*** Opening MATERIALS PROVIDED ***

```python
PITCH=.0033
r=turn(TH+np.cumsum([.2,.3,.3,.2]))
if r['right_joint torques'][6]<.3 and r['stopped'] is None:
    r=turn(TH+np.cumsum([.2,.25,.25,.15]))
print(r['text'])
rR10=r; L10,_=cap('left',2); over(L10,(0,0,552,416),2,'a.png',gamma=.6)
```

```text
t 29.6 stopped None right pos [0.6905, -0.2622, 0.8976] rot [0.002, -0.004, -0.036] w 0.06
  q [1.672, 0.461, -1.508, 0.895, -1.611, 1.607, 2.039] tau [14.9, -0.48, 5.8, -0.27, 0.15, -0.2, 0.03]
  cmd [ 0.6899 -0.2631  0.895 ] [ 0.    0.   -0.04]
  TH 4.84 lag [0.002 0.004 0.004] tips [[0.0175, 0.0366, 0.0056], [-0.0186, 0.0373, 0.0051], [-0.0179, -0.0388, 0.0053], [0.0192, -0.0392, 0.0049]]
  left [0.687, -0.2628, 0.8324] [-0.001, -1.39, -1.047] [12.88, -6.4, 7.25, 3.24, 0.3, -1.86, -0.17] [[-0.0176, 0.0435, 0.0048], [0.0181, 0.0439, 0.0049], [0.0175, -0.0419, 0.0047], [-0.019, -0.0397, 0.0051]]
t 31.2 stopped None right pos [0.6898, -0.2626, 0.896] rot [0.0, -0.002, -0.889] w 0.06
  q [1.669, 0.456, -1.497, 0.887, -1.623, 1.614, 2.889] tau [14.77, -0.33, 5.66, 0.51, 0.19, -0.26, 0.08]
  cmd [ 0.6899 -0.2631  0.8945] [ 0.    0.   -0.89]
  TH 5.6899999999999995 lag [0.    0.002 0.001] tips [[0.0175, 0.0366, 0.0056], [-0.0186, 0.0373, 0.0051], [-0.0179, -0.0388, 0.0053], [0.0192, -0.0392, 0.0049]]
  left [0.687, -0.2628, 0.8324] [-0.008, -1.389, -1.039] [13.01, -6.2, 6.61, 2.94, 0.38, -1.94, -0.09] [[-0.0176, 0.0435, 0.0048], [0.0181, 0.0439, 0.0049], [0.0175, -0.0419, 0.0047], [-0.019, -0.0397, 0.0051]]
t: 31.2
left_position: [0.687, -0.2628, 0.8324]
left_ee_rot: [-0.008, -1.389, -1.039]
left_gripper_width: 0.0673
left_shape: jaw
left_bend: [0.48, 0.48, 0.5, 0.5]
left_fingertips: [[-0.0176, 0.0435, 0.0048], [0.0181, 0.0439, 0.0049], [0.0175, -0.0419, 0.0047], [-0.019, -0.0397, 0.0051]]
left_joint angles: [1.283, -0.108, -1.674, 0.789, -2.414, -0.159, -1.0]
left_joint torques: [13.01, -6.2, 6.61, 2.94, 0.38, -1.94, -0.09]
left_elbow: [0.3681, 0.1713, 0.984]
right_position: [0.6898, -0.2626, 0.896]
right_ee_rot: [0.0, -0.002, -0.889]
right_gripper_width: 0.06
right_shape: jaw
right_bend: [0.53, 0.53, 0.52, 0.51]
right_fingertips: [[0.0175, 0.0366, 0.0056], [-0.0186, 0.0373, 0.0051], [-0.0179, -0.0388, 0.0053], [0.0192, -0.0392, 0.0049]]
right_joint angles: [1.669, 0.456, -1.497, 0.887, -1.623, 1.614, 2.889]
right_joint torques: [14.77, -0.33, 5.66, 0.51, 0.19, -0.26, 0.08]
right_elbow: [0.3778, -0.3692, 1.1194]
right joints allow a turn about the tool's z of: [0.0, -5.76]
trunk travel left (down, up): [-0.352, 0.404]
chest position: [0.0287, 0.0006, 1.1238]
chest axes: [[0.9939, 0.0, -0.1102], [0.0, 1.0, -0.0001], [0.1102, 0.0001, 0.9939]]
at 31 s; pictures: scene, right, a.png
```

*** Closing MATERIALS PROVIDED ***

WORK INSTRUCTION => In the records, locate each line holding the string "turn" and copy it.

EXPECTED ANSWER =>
r=turn(TH+np.cumsum([.2,.3,.3,.2]))
    r=turn(TH+np.cumsum([.2,.25,.25,.15]))
right joints allow a turn about the tool's z of: [0.0, -5.76]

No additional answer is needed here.